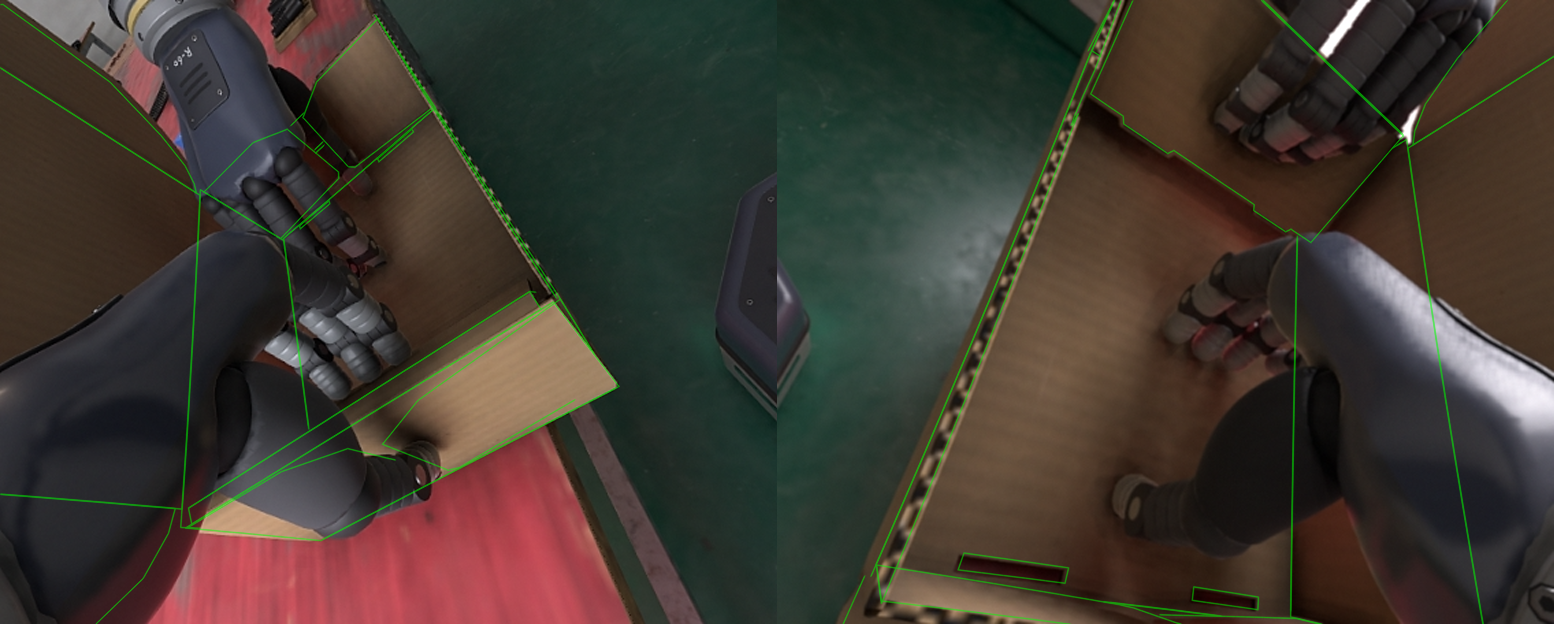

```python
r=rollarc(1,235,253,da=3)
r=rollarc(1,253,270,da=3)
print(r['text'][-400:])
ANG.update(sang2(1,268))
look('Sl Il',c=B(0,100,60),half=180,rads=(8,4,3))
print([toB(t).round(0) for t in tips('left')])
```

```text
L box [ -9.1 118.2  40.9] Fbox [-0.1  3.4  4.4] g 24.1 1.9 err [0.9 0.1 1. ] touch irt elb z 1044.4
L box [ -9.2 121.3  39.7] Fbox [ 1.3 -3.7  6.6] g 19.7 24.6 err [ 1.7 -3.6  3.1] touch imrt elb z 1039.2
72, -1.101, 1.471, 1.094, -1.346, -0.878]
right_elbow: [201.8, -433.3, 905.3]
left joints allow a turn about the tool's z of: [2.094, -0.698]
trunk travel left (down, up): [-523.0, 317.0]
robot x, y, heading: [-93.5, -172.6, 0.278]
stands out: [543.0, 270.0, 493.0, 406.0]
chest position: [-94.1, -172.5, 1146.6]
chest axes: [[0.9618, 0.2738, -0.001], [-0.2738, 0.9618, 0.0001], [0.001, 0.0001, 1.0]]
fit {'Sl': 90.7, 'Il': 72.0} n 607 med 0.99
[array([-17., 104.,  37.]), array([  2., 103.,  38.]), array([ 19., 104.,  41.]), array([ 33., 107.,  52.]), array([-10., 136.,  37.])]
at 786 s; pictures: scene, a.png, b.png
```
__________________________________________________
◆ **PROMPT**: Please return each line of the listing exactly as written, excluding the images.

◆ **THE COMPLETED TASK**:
```python
r=rollarc(1,235,253,da=3)
r=rollarc(1,253,270,da=3)
print(r['text'][-400:])
ANG.update(sang2(1,268))
look('Sl Il',c=B(0,100,60),half=180,rads=(8,4,3))
print([toB(t).round(0) for t in tips('left')])
```

```text
L box [ -9.1 118.2  40.9] Fbox [-0.1  3.4  4.4] g 24.1 1.9 err [0.9 0.1 1. ] touch irt elb z 1044.4
L box [ -9.2 121.3  39.7] Fbox [ 1.3 -3.7  6.6] g 19.7 24.6 err [ 1.7 -3.6  3.1] touch imrt elb z 1039.2
72, -1.101, 1.471, 1.094, -1.346, -0.878]
right_elbow: [201.8, -433.3, 905.3]
left joints allow a turn about the tool's z of: [2.094, -0.698]
trunk travel left (down, up): [-523.0, 317.0]
robot x, y, heading: [-93.5, -172.6, 0.278]
stands out: [543.0, 270.0, 493.0, 406.0]
chest position: [-94.1, -172.5, 1146.6]
chest axes: [[0.9618, 0.2738, -0.001], [-0.2738, 0.9618, 0.0001], [0.001, 0.0001, 1.0]]
fit {'Sl': 90.7, 'Il': 72.0} n 607 med 0.99
[array([-17., 104.,  37.]), array([  2., 103.,  38.]), array([ 19., 104.,  41.]), array([ 33., 107.,  52.]), array([-10., 136.,  37.])]
at 786 s; pictures: scene, a.png, b.png
```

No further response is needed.